Triploid Varieties
A number of ‘iconic’ varieties, such as Cox’s Orange Pippin, Oxbo, Ashmead’s Kernel, were reportedly bred from parents, one or both of which were triploids. Yet it has long been known that pollen and seed of triploids have low viability. It added a mystique, perhaps because it was also inconsistent.
DNA has revealed that there are few if any examples of triploids as parents. Cox’s Orange Pippin, like other progeny of a purported triploid is actually from a pair of diploids, in this case Margil x Rosemary Russet.
While triploid varieties may have desirable properties, such as a greater disease/pest resistance, crop yield, and size, they have little or no use for further breeding. Howard et al. (2022) have further argued that triploids are essentially an evolutionary dead-end.
Triploid varieties have three, rather than the usual two of diploids, copies of all 17 chromosomes.
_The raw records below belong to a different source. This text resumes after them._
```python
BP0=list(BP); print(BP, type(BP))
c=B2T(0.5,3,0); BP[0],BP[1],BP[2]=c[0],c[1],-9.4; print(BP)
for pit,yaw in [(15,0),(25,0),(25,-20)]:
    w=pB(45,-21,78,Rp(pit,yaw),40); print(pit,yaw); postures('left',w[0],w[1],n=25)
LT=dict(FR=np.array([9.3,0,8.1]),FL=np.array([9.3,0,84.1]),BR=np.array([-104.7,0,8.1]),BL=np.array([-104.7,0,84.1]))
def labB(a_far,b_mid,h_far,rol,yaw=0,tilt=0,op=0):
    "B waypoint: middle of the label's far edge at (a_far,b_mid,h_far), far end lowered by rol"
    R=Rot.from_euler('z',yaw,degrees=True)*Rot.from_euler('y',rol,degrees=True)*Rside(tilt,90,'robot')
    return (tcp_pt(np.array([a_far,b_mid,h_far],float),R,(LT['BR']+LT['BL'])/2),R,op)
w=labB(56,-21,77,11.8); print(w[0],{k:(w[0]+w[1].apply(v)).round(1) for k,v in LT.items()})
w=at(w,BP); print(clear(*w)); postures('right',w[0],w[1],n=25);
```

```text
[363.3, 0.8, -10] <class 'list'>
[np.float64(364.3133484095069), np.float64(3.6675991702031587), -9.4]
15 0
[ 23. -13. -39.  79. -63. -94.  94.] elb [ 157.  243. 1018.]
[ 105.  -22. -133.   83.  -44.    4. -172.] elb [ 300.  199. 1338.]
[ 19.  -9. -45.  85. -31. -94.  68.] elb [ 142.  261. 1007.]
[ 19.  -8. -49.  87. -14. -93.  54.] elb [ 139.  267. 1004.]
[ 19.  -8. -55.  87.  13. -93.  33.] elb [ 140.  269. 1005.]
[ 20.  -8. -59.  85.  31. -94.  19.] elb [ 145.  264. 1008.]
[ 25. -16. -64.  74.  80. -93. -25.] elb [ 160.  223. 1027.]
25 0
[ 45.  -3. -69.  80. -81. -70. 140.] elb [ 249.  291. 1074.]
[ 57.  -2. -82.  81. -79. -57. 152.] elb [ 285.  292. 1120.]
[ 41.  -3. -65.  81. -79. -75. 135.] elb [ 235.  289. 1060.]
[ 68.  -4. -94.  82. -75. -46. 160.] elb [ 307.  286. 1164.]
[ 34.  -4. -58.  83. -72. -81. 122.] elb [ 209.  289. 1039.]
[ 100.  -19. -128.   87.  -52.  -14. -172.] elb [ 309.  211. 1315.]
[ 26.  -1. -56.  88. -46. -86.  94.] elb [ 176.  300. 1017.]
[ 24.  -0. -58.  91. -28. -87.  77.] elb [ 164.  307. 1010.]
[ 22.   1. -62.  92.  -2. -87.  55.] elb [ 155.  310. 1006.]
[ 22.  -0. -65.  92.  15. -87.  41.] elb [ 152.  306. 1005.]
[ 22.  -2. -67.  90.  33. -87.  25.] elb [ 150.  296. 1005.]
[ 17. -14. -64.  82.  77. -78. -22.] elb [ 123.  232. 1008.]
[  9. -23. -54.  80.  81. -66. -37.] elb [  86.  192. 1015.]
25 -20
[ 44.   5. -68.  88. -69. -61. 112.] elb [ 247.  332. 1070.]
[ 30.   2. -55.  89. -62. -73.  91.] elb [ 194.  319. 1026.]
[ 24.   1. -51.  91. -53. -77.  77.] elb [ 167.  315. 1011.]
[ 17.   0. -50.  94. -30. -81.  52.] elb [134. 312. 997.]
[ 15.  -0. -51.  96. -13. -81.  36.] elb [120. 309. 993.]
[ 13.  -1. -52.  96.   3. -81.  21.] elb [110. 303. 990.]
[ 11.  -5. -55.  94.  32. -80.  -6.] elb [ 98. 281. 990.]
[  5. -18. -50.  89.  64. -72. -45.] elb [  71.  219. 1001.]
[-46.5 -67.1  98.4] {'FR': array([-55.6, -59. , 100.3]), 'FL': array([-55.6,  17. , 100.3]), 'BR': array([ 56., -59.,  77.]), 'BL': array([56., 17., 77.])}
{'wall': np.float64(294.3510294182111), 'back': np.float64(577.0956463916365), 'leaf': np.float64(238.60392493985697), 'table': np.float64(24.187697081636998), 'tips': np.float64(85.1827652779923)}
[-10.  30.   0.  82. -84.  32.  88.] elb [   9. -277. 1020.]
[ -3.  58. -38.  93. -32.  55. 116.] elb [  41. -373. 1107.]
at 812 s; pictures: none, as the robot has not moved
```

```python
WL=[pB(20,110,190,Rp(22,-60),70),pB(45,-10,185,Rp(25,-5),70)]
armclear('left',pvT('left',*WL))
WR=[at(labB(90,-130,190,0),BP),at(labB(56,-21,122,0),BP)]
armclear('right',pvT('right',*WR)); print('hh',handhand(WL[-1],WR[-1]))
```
Considine et al. (2012) and others have shown this arises from one parent (often the mother) donating all its DNA and the usual half (haploid) set from the other parent. However as triploids have 51 chromosomes, the normal process of cell division into two by meiosis is messed up and results in both pollen and ovules with gametes likely having more than a haploid set . Hence the low viability.
One parent can be identified with considerable confidence when a triploid contains a complete copy of the entire fingerprint of a diploid variety; Ashmead’s Kernel does contain the entire fingerprint of Nolan Pippin. However the second parent is often more difficult than normal to identify. Even if one or both parents are lost or haven’t yet been fingerprinted, if two triploids share at least two alleles for each of the marker-pairs, they are likely full-siblings with the same diploid gamete donating parent. This aids identifying relationships; results of several such studies are reported here.